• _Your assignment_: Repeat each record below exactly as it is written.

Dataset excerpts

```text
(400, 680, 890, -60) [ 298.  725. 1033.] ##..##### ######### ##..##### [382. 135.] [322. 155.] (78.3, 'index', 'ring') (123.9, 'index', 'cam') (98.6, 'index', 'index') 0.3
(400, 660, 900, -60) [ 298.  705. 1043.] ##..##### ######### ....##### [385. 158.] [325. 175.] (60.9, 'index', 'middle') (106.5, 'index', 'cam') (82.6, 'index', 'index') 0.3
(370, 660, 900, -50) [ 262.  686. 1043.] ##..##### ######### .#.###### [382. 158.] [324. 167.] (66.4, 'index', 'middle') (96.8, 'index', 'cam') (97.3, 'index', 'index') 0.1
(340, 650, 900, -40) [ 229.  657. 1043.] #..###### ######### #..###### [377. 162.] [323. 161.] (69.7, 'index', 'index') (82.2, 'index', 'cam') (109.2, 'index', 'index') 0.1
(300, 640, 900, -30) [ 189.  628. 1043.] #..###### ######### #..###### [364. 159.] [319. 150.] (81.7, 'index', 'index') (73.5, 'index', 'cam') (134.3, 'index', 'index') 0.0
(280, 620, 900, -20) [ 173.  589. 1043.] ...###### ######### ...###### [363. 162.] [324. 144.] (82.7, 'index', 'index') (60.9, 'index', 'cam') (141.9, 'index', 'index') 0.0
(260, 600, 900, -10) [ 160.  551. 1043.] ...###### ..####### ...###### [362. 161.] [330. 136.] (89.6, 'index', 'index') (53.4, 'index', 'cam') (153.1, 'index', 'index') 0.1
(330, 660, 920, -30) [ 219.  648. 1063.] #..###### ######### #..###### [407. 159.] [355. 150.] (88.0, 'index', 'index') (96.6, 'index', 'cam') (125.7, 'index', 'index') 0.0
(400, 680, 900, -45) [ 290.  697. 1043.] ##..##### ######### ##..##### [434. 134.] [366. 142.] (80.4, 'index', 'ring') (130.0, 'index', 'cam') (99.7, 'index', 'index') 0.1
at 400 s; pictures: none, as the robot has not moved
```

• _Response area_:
```text
(400, 680, 890, -60) [ 298.  725. 1033.] ##..##### ######### ##..##### [382. 135.] [322. 155.] (78.3, 'index', 'ring') (123.9, 'index', 'cam') (98.6, 'index', 'index') 0.3
(400, 660, 900, -60) [ 298.  705. 1043.] ##..##### ######### ....##### [385. 158.] [325. 175.] (60.9, 'index', 'middle') (106.5, 'index', 'cam') (82.6, 'index', 'index') 0.3
(370, 660, 900, -50) [ 262.  686. 1043.] ##..##### ######### .#.###### [382. 158.] [324. 167.] (66.4, 'index', 'middle') (96.8, 'index', 'cam') (97.3, 'index', 'index') 0.1
(340, 650, 900, -40) [ 229.  657. 1043.] #..###### ######### #..###### [377. 162.] [323. 161.] (69.7, 'index', 'index') (82.2, 'index', 'cam') (109.2, 'index', 'index') 0.1
(300, 640, 900, -30) [ 189.  628. 1043.] #..###### ######### #..###### [364. 159.] [319. 150.] (81.7, 'index', 'index') (73.5, 'index', 'cam') (134.3, 'index', 'index') 0.0
(280, 620, 900, -20) [ 173.  589. 1043.] ...###### ######### ...###### [363. 162.] [324. 144.] (82.7, 'index', 'index') (60.9, 'index', 'cam') (141.9, 'index', 'index') 0.0
(260, 600, 900, -10) [ 160.  551. 1043.] ...###### ..####### ...###### [362. 161.] [330. 136.] (89.6, 'index', 'index') (53.4, 'index', 'cam') (153.1, 'index', 'index') 0.1
(330, 660, 920, -30) [ 219.  648. 1063.] #..###### ######### #..###### [407. 159.] [355. 150.] (88.0, 'index', 'index') (96.6, 'index', 'cam') (125.7, 'index', 'index') 0.0
(400, 680, 900, -45) [ 290.  697. 1043.] ##..##### ######### ##..##### [434. 134.] [366. 142.] (80.4, 'index', 'ring') (130.0, 'index', 'cam') (99.7, 'index', 'index') 0.1
at 400 s; pictures: none, as the robot has not moved
```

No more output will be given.